According to the report, there were 13,046 Nigerian returnees from Niger Republic in May 2015 who were received at Geidam, Yobe State, while between April and December, 2015 NEMA received about 16,595 Nigerians that had voluntarily returned from Cameroon through the Sahuda border crossing area, near Mubi, Adamawa State.
 
Some of the Nigerians that fled to neighbouring countries (Niger, Chad and Cameroon) were provided with humanitarian relief support by the Federal Government of Nigeria through NEMA to alleviate their suffering.
 
“The displaced Nigerians have also received humanitarian supports from the host governments, the United Nations High Commission for Refugees, UNHCR, the host communities and Nigerian citizens living in the three host countries,” the report said.
 
The report added that due to the successes recorded by the Nigerian military with the support of the Multi-National Joint Military Task Force, MNJTF, in the fight against Boko Haram insurgents, the humanitarian dashboard was fast changing. The report added: “The focus is gradually shifting towards Reconstruction, Rehabilitation, Resettlement, Recovery and dignified return of IDPs back home, while process for the return of Nigerian refugees from neighbouring countries is equally on-going.”
 
 

Discussion

 
I. Classification of the Situation and Applicable Law
1. How would you classify the situation in Nigeria between armed groups (including Boko Haram) and governmental forces? What additional information would you require in order to make such a determination? Under which conditions would Additional Protocol II be applicable? (GC I-IV, Art. 3; P II, Art. 1)
 
II. Protection of IDPs
2. What is the difference between a refugee and an IDP? What is the protection afforded by IHL to IDPs? Do IDPs have special needs compared to other civilians? (GC I-IV, Art. 3; P II, Art. 17; CIHL, Rule 131; see also UN, Guiding Principles on Internal Displacements; Kampala Convention)

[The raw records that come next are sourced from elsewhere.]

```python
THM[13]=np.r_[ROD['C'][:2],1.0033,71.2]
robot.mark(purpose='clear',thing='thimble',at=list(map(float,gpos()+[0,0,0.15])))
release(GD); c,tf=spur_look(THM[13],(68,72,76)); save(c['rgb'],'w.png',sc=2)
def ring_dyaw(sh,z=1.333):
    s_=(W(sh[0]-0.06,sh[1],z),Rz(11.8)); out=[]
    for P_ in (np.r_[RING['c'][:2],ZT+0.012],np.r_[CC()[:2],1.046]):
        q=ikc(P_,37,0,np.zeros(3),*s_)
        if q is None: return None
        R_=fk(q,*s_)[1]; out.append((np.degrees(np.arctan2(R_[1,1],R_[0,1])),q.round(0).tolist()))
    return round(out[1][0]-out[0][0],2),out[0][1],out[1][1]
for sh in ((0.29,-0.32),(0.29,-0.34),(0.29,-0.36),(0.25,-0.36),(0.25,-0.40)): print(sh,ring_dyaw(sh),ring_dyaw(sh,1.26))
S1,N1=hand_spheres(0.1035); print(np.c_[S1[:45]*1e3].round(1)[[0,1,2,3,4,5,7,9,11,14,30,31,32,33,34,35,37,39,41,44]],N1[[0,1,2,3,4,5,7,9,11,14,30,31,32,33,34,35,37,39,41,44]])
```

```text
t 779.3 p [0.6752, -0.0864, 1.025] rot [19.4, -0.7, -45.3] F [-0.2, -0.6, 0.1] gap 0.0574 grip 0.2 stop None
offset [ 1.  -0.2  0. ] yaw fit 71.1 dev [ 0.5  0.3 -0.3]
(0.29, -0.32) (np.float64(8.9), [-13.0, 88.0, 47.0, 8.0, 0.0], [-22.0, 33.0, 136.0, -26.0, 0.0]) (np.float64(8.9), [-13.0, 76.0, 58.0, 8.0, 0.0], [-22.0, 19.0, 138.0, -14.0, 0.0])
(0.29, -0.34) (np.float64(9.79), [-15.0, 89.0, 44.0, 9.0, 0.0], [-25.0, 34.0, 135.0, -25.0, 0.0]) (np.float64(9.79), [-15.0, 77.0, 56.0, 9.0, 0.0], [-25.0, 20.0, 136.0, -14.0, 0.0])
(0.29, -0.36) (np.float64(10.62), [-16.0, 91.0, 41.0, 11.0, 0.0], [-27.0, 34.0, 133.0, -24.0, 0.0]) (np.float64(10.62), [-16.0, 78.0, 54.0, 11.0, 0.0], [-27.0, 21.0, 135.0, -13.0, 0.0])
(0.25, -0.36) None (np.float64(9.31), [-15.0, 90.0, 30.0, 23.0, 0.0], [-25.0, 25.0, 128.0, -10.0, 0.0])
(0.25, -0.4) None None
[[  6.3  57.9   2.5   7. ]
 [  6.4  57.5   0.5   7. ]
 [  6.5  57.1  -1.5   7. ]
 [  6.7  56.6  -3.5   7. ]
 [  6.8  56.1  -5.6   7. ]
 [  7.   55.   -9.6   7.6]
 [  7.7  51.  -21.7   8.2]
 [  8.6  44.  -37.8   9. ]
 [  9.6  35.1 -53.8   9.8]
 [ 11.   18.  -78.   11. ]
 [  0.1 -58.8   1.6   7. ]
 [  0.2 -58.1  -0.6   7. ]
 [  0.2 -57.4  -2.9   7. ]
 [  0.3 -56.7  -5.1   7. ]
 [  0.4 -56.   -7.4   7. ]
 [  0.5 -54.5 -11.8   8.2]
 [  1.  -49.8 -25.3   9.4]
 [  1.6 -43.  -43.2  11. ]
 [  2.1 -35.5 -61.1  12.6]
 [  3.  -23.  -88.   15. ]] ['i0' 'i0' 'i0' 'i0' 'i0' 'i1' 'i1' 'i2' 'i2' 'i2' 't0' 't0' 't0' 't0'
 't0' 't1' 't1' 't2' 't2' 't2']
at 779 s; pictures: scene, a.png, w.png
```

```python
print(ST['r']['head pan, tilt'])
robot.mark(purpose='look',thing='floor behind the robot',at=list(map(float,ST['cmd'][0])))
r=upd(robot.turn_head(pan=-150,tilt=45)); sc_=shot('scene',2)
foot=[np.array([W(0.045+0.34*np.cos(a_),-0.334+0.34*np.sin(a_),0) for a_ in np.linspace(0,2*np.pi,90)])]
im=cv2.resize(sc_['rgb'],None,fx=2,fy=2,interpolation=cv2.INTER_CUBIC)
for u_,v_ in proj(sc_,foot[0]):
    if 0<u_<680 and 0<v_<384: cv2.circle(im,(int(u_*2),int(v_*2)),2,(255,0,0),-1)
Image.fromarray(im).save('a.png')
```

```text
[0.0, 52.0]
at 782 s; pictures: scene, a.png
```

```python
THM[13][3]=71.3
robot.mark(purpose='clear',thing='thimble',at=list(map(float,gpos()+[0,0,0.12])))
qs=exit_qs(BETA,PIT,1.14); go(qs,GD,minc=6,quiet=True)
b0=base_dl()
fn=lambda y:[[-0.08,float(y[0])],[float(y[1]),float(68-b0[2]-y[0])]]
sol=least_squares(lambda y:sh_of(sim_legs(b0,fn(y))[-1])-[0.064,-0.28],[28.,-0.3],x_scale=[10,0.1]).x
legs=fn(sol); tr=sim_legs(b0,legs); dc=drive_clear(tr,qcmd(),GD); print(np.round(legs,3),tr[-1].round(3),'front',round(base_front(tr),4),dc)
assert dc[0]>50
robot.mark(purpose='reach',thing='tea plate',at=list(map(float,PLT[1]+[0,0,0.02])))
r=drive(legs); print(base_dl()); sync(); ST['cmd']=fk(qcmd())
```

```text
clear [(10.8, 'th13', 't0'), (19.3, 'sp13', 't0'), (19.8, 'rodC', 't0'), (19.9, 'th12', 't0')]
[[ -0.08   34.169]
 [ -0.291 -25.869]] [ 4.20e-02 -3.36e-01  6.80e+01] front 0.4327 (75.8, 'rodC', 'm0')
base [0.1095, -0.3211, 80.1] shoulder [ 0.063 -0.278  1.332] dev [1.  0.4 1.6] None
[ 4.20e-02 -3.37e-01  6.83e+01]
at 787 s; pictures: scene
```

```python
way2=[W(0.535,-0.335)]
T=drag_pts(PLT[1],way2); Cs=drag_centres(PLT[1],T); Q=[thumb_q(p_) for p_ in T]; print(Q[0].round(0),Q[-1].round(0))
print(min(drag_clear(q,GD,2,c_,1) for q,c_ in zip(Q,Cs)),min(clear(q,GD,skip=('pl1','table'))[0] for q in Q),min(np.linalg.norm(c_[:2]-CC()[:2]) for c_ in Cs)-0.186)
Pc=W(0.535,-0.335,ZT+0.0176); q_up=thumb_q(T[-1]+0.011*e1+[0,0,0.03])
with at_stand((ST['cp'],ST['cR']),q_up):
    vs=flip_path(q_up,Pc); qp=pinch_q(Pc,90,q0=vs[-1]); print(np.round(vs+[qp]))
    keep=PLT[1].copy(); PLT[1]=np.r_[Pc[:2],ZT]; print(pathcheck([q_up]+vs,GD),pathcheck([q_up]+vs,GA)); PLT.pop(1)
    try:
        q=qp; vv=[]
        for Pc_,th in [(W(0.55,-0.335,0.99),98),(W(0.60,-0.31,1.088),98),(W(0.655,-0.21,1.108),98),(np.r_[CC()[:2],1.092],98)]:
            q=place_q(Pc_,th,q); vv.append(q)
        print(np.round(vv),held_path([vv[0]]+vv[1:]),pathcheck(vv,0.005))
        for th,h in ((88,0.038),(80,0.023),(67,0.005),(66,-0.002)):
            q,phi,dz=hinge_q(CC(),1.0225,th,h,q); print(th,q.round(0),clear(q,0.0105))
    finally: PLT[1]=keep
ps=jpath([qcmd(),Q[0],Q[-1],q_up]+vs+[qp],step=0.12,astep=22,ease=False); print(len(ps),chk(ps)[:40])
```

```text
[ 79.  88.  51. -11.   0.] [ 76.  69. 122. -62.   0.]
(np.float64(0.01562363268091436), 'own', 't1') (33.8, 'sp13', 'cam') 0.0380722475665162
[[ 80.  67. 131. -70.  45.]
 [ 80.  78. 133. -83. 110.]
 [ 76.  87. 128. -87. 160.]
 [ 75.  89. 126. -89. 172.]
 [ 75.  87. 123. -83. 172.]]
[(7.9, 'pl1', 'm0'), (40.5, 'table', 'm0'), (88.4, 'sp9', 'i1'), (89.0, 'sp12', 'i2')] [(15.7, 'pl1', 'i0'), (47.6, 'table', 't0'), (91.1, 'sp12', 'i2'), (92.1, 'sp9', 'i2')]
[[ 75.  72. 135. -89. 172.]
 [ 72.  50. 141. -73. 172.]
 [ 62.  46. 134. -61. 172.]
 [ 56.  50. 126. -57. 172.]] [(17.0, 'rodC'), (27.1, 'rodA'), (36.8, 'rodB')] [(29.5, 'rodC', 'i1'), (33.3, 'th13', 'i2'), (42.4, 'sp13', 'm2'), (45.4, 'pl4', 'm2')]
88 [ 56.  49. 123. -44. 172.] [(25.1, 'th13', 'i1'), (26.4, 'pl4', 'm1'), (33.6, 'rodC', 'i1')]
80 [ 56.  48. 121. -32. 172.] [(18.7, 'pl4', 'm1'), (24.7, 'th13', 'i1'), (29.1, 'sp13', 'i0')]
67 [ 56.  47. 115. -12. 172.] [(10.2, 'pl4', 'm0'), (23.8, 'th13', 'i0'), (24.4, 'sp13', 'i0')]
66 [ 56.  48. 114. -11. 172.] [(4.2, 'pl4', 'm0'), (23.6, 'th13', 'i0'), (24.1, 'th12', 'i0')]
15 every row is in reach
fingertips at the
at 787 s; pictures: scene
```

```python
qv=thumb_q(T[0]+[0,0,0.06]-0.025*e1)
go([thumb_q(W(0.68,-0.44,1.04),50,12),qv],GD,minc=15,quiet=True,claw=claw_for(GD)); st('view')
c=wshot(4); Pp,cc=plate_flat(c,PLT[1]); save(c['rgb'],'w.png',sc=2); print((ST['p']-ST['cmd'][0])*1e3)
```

3. Is there a general prohibition of forced movement of civilians in non-international armed conflicts? How do you define forced displacement? May there be exceptions to the prohibition? (P II, Art. 17; CIHL, Rule 129)
4. Does IHL of NIAC protect the right to return of IDPs? Of those who were unlawfully forcibly displaced? And of those who fled the conflict on their own? (CIHL, Rule 132)
 
III.  Elements Contributing to Respect for IHL
5. The government of Nigeria issued various requests for assistance to the international community. Who has the primary responsibility towards IDPs? Do third States have any IHL obligations towards them? (GC I-IV, Art. 1)
6. Which entities cooperate with each other in the Humanitarian Country Team (HCT)? What is the advantage of having a multi-entity agency?
7. What is the role of the National Emergency Management Agency (NEMA)? What does it do with regard to IDPs? Was it helpful in ensuring satisfactory conditions for IDPs? 
8. (Document C) What did the government of Nigeria do for the IDPs who plan to return to their homes? How do you think the international community perceived this? What about the local community?